Finalmente la conosciamo sicura, determinata e con una gran voglia di rivalsa. Ha cambiato città, ha ritrovato suo padre, si è curata e nel frattempo ha finito l’università, tutto senza il bisogno dell’amore di un uomo, Angelo. Una volta finiti gli studi, Aura decide che è ora di conquistarsi l’indipendenza e si trova un lavoro a Valencia, una delle città spagnole con più tradizione, legata alle corride. Lavora presso un Hotel, un lavoro modesto con turni pesanti, ma è felice, ha la sua libertà e lentamente fa le prime amicizie. Avrà modo di vedere uno spettacolo in arena ma Aura non rimarrà affascinata da quest’arte e tanto meno dai suoi protagonisti. Certo l’inizio è molto scenico, bello, emozionante ma nulla può contro l’amarezza del finale, ma il torero vince sempre? La grazia, le movenze calcolate, la sfida che intraprende col Toro, la certezza che solo uno dei due rimarrà in piedi, pura adrenalina e attesa.
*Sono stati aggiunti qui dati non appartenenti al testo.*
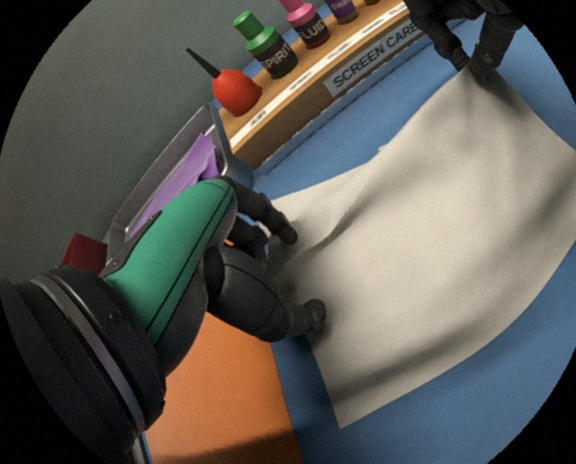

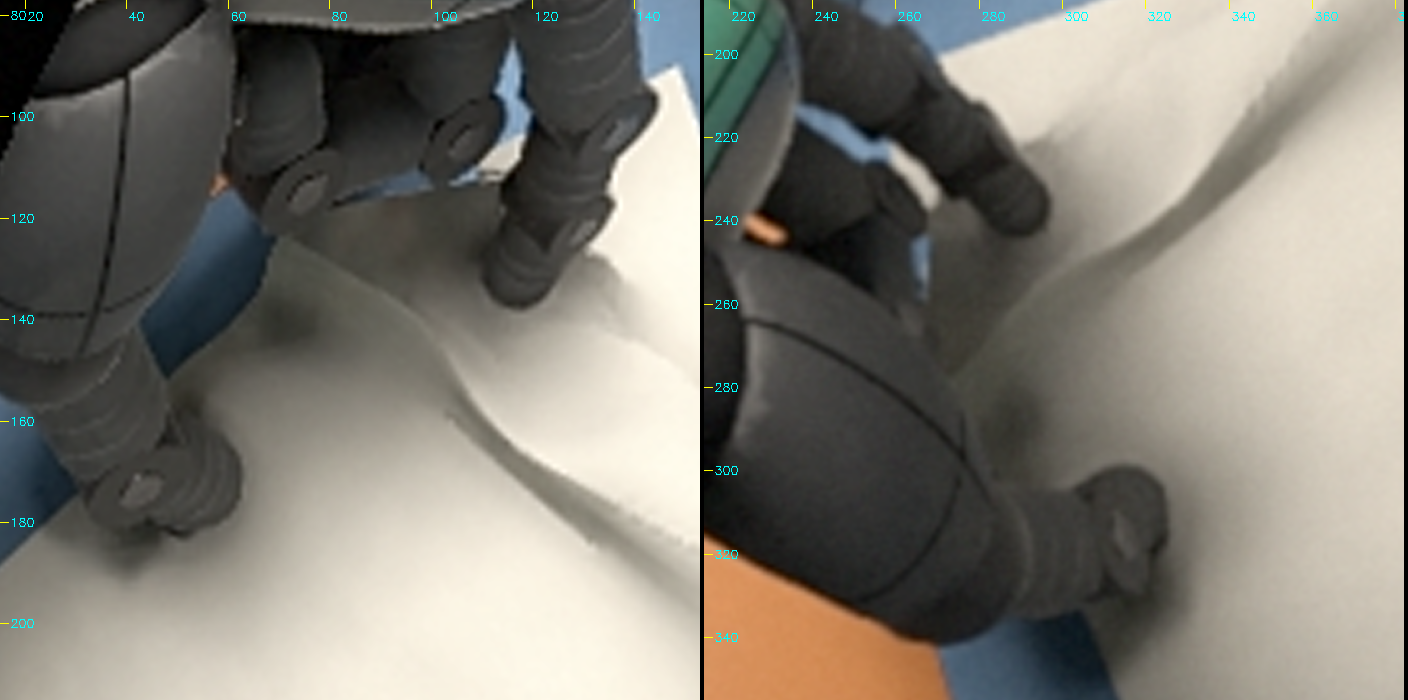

Proprio il destino le farà incontrare Ricardo de la Vega, uno dei Matator più famosi di Valencia, ma chi è veramente? E’ una persona spietata e con gusti sadici? Aura farà fatica a dargli fiducia e a conoscere la vera persona che si trova dietro la facciata del personaggio, non può negare di trovarlo interessante, ma ha troppe similitudini con Angelo e lei non vuole ricadere nel passato, non vuole un uomo che la usa, sarà questo che vuole Ricardo da lei? Eppure è contradditorio perché è altruista, spontaneo, divertente e ha una parlata tra l’italiano e lo spagnolo a dir poco spassosa che dona brio a tutta la lettura, ma è pur sempre un uomo, passionale e focoso.
Ricardo talvolta può sembrare un po’ rude, sfacciato, sempre pronto a scherzare, ma in verità è un uomo estremamente romantico e un po’ all’antica in fondo … crede nei valori e nei sentimenti profondi di una volta e ha tanti buoni principi.
Nonostante i cambiamenti avvenuti in Aura, lei rimane sempre gelosa, impulsiva e convinta che è tutto nero o bianco, non esistono dubbi o confusione, soprattutto in amore. La vita non è mai facile ed è ora per la protagonista di crescere e capire che non sempre si può avere il cuore sotto controllo, le emozioni fuggono alla logica e gli istinti assumono il comando. Il passato tornerà a tormentarla ed è il momento di capire cosa vuole veramente, mettendo sulla bilancia la sua nuova vita a Valencia e il passato a Roma, ci sarà spazio per i chiarimenti e il perdono? Forse non è tutto bianco o nero, ci sono le sfumature e soprattutto la felicità, oltre l’amore per cui vale la pena combattere, chi sceglierà tra Ricardo e Angelo?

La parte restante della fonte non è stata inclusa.